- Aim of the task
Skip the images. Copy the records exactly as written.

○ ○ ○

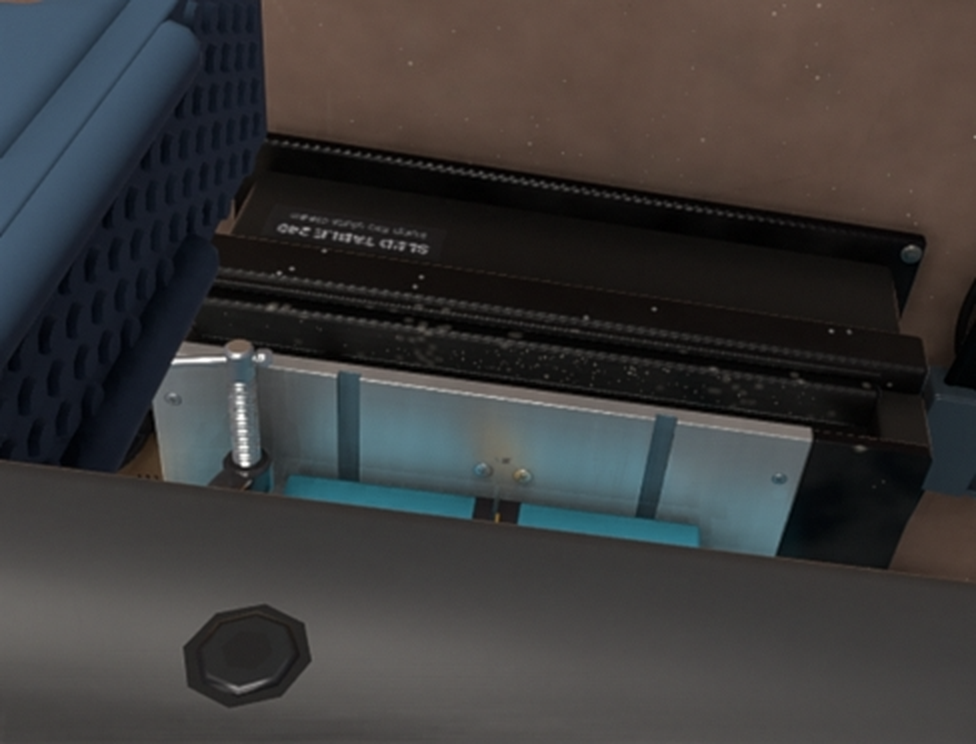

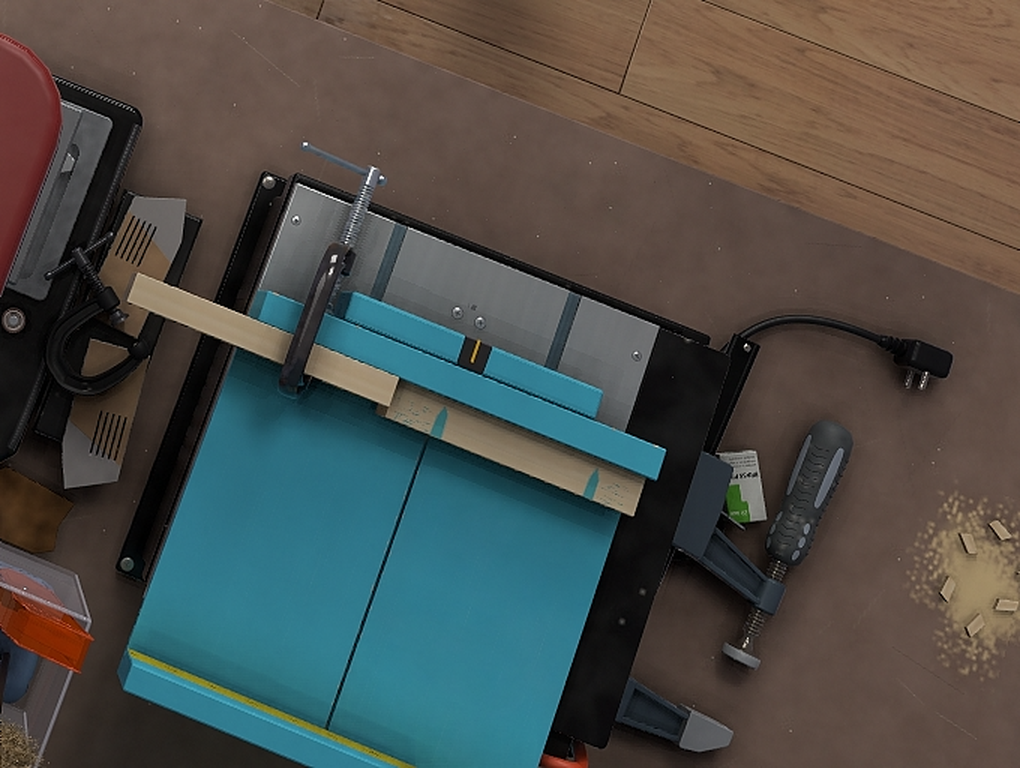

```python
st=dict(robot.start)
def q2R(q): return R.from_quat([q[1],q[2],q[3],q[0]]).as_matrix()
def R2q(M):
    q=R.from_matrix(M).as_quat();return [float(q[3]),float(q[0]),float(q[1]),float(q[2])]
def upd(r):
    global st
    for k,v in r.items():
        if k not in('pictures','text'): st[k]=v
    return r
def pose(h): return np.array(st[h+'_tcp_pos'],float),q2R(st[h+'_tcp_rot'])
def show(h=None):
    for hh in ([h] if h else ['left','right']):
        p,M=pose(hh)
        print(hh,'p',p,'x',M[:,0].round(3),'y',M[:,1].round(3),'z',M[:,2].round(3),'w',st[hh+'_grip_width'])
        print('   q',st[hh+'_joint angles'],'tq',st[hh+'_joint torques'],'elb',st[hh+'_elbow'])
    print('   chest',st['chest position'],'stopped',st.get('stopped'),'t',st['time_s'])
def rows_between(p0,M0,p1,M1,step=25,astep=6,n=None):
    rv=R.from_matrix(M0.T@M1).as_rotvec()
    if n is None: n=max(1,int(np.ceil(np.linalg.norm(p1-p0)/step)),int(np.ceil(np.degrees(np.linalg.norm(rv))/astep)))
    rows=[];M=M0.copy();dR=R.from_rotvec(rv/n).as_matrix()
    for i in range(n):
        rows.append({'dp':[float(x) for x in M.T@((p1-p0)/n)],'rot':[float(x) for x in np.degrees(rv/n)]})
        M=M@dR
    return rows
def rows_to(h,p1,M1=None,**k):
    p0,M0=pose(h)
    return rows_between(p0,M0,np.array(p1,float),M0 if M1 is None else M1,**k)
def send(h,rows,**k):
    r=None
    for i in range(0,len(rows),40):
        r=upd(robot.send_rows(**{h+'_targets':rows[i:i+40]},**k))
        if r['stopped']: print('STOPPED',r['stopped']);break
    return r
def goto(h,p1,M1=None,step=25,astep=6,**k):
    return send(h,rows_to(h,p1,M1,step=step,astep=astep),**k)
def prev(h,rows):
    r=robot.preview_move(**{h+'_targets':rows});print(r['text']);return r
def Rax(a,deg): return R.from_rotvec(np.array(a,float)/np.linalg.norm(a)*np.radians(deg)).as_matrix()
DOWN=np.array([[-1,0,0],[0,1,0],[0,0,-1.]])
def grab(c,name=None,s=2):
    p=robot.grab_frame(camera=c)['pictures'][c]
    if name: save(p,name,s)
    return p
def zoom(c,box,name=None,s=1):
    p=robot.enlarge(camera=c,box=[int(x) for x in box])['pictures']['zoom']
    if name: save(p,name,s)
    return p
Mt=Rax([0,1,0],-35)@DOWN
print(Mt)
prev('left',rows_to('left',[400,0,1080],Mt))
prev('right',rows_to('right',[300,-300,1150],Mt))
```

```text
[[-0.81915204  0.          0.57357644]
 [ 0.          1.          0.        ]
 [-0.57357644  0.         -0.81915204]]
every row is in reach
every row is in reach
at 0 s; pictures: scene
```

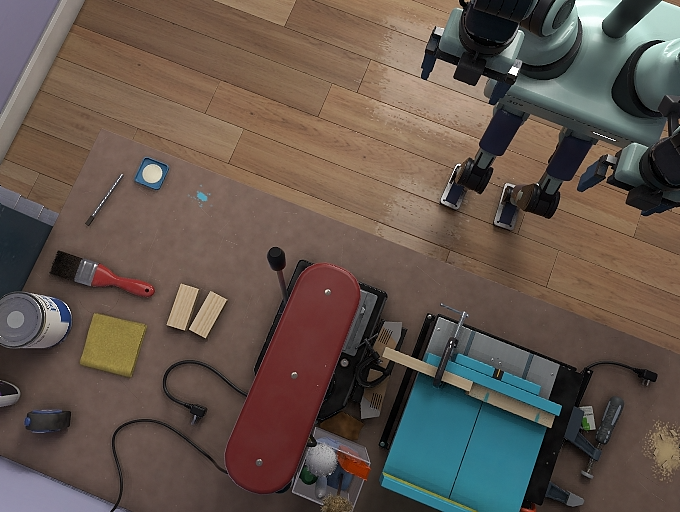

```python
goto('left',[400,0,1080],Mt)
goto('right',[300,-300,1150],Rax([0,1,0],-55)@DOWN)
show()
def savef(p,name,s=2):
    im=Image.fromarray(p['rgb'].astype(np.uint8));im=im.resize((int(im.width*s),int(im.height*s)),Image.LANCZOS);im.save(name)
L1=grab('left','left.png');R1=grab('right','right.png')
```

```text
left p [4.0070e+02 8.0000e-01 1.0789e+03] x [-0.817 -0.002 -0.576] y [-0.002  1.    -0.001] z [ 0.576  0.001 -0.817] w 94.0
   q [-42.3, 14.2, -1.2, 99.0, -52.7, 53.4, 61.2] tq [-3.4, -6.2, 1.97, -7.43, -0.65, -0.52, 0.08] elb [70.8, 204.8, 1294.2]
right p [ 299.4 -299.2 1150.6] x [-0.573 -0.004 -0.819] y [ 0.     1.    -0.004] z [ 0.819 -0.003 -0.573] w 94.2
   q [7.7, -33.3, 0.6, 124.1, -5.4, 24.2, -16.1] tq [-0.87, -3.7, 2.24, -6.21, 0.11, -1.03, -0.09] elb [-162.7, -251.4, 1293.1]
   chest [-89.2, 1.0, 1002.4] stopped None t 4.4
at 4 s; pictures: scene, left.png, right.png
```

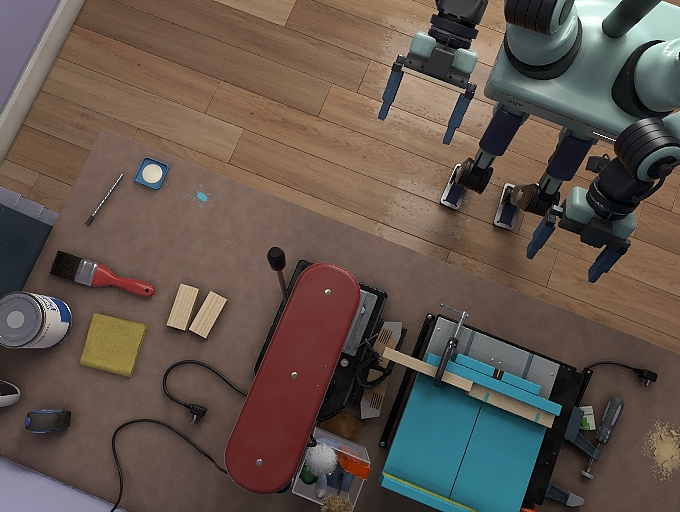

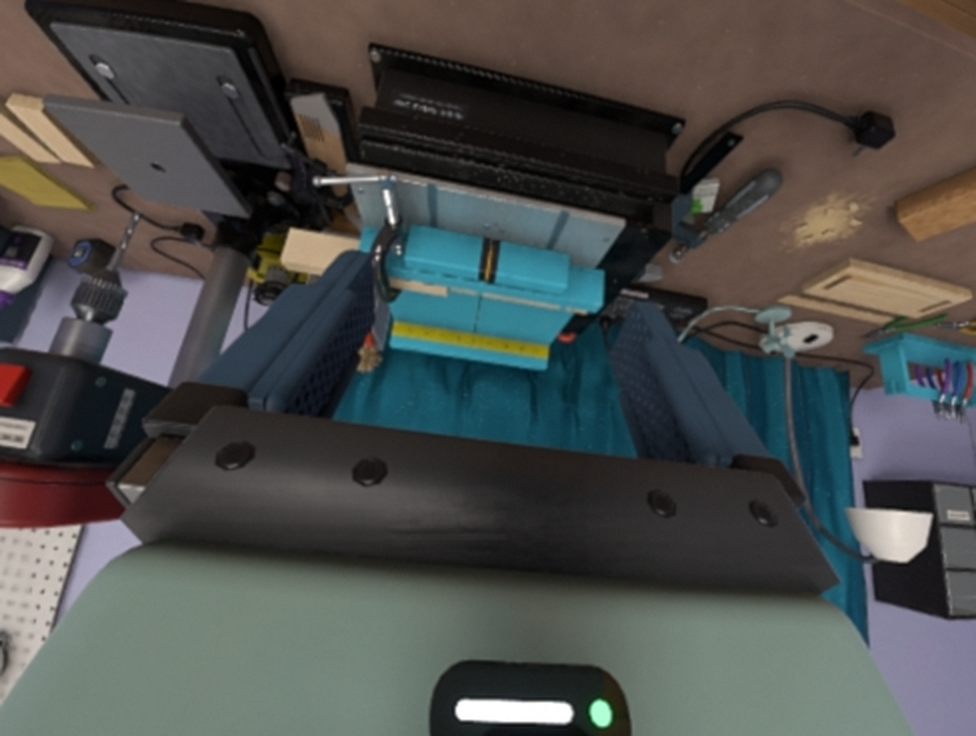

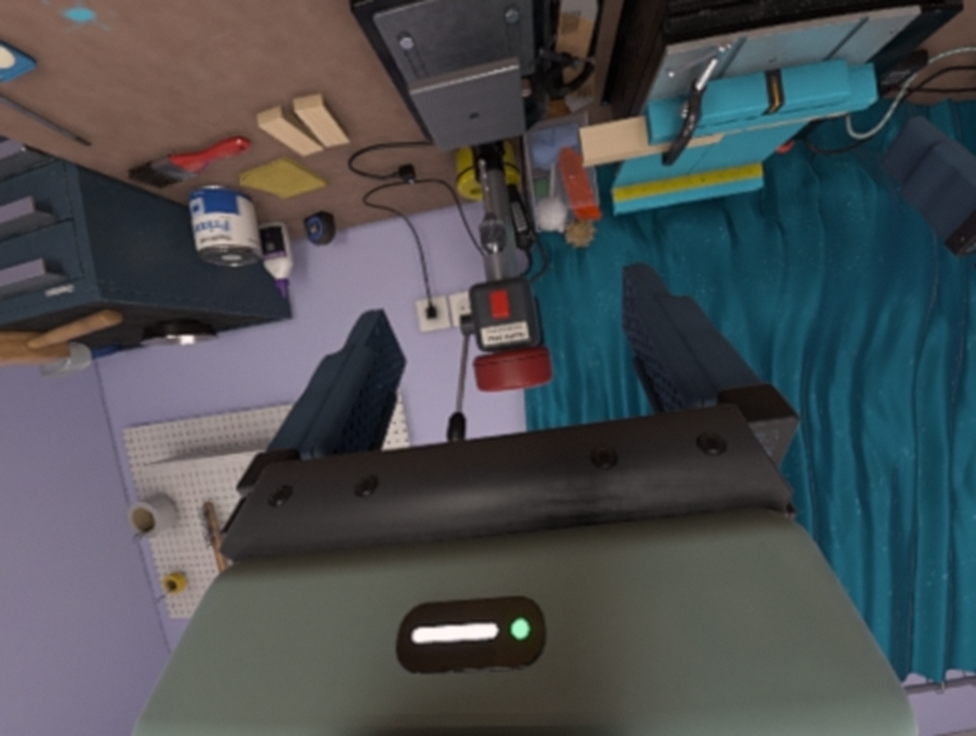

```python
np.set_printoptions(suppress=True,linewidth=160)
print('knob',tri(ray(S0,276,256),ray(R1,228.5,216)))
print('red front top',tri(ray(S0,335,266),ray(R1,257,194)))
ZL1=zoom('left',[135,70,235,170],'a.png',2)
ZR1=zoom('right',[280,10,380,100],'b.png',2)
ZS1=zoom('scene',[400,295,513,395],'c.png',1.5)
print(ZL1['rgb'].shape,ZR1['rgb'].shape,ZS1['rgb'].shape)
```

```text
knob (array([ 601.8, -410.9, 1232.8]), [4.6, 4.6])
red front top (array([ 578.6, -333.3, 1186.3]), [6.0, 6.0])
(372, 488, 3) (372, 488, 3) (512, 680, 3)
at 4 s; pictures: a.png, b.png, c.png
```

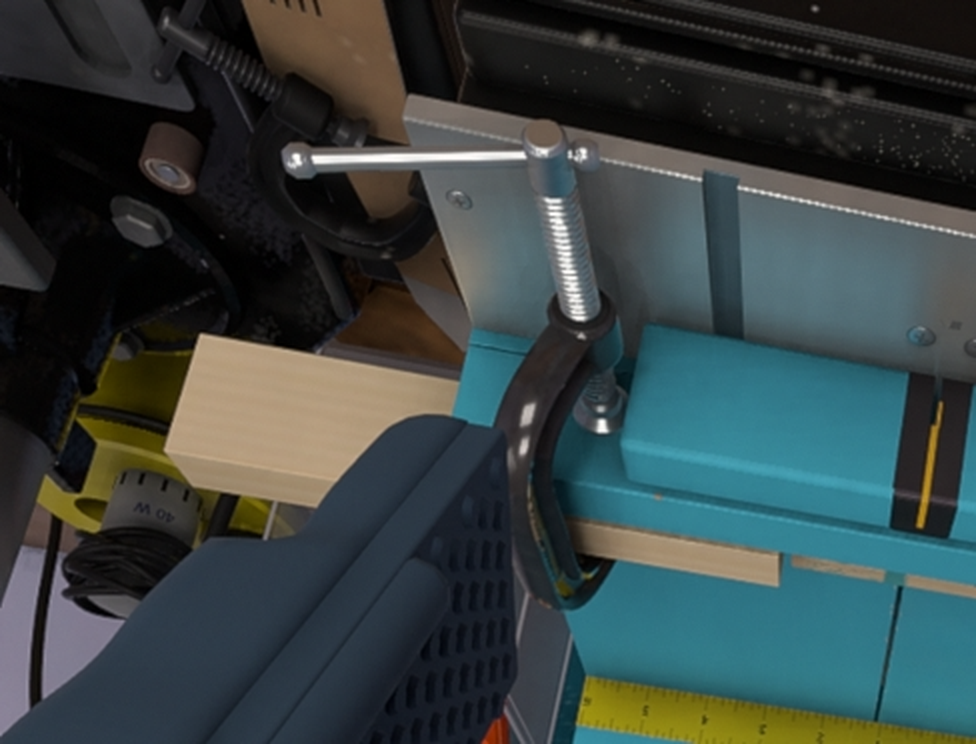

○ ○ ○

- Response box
```python
st=dict(robot.start)
def q2R(q): return R.from_quat([q[1],q[2],q[3],q[0]]).as_matrix()
def R2q(M):
    q=R.from_matrix(M).as_quat();return [float(q[3]),float(q[0]),float(q[1]),float(q[2])]
def upd(r):
    global st
    for k,v in r.items():
        if k not in('pictures','text'): st[k]=v
    return r
def pose(h): return np.array(st[h+'_tcp_pos'],float),q2R(st[h+'_tcp_rot'])
def show(h=None):
    for hh in ([h] if h else ['left','right']):
        p,M=pose(hh)
        print(hh,'p',p,'x',M[:,0].round(3),'y',M[:,1].round(3),'z',M[:,2].round(3),'w',st[hh+'_grip_width'])
        print('   q',st[hh+'_joint angles'],'tq',st[hh+'_joint torques'],'elb',st[hh+'_elbow'])
    print('   chest',st['chest position'],'stopped',st.get('stopped'),'t',st['time_s'])
def rows_between(p0,M0,p1,M1,step=25,astep=6,n=None):
    rv=R.from_matrix(M0.T@M1).as_rotvec()
    if n is None: n=max(1,int(np.ceil(np.linalg.norm(p1-p0)/step)),int(np.ceil(np.degrees(np.linalg.norm(rv))/astep)))
    rows=[];M=M0.copy();dR=R.from_rotvec(rv/n).as_matrix()
    for i in range(n):
        rows.append({'dp':[float(x) for x in M.T@((p1-p0)/n)],'rot':[float(x) for x in np.degrees(rv/n)]})
        M=M@dR
    return rows
def rows_to(h,p1,M1=None,**k):
    p0,M0=pose(h)
    return rows_between(p0,M0,np.array(p1,float),M0 if M1 is None else M1,**k)
def send(h,rows,**k):
    r=None
    for i in range(0,len(rows),40):
        r=upd(robot.send_rows(**{h+'_targets':rows[i:i+40]},**k))
        if r['stopped']: print('STOPPED',r['stopped']);break
    return r
def goto(h,p1,M1=None,step=25,astep=6,**k):
    return send(h,rows_to(h,p1,M1,step=step,astep=astep),**k)
def prev(h,rows):
    r=robot.preview_move(**{h+'_targets':rows});print(r['text']);return r
def Rax(a,deg): return R.from_rotvec(np.array(a,float)/np.linalg.norm(a)*np.radians(deg)).as_matrix()
DOWN=np.array([[-1,0,0],[0,1,0],[0,0,-1.]])
def grab(c,name=None,s=2):
    p=robot.grab_frame(camera=c)['pictures'][c]
    if name: save(p,name,s)
    return p
def zoom(c,box,name=None,s=1):
    p=robot.enlarge(camera=c,box=[int(x) for x in box])['pictures']['zoom']
    if name: save(p,name,s)
    return p
Mt=Rax([0,1,0],-35)@DOWN
print(Mt)
prev('left',rows_to('left',[400,0,1080],Mt))
prev('right',rows_to('right',[300,-300,1150],Mt))
```

```text
[[-0.81915204  0.          0.57357644]
 [ 0.          1.          0.        ]
 [-0.57357644  0.         -0.81915204]]
every row is in reach
every row is in reach
at 0 s; pictures: scene
```


```python
goto('left',[400,0,1080],Mt)
goto('right',[300,-300,1150],Rax([0,1,0],-55)@DOWN)
show()
def savef(p,name,s=2):
    im=Image.fromarray(p['rgb'].astype(np.uint8));im=im.resize((int(im.width*s),int(im.height*s)),Image.LANCZOS);im.save(name)
L1=grab('left','left.png');R1=grab('right','right.png')
```

```text
left p [4.0070e+02 8.0000e-01 1.0789e+03] x [-0.817 -0.002 -0.576] y [-0.002  1.    -0.001] z [ 0.576  0.001 -0.817] w 94.0
   q [-42.3, 14.2, -1.2, 99.0, -52.7, 53.4, 61.2] tq [-3.4, -6.2, 1.97, -7.43, -0.65, -0.52, 0.08] elb [70.8, 204.8, 1294.2]
right p [ 299.4 -299.2 1150.6] x [-0.573 -0.004 -0.819] y [ 0.     1.    -0.004] z [ 0.819 -0.003 -0.573] w 94.2
   q [7.7, -33.3, 0.6, 124.1, -5.4, 24.2, -16.1] tq [-0.87, -3.7, 2.24, -6.21, 0.11, -1.03, -0.09] elb [-162.7, -251.4, 1293.1]
   chest [-89.2, 1.0, 1002.4] stopped None t 4.4
at 4 s; pictures: scene, left.png, right.png
```




```python
np.set_printoptions(suppress=True,linewidth=160)
print('knob',tri(ray(S0,276,256),ray(R1,228.5,216)))
print('red front top',tri(ray(S0,335,266),ray(R1,257,194)))
ZL1=zoom('left',[135,70,235,170],'a.png',2)
ZR1=zoom('right',[280,10,380,100],'b.png',2)
ZS1=zoom('scene',[400,295,513,395],'c.png',1.5)
print(ZL1['rgb'].shape,ZR1['rgb'].shape,ZS1['rgb'].shape)
```

```text
knob (array([ 601.8, -410.9, 1232.8]), [4.6, 4.6])
red front top (array([ 578.6, -333.3, 1186.3]), [6.0, 6.0])
(372, 488, 3) (372, 488, 3) (512, 680, 3)
at 4 s; pictures: a.png, b.png, c.png
```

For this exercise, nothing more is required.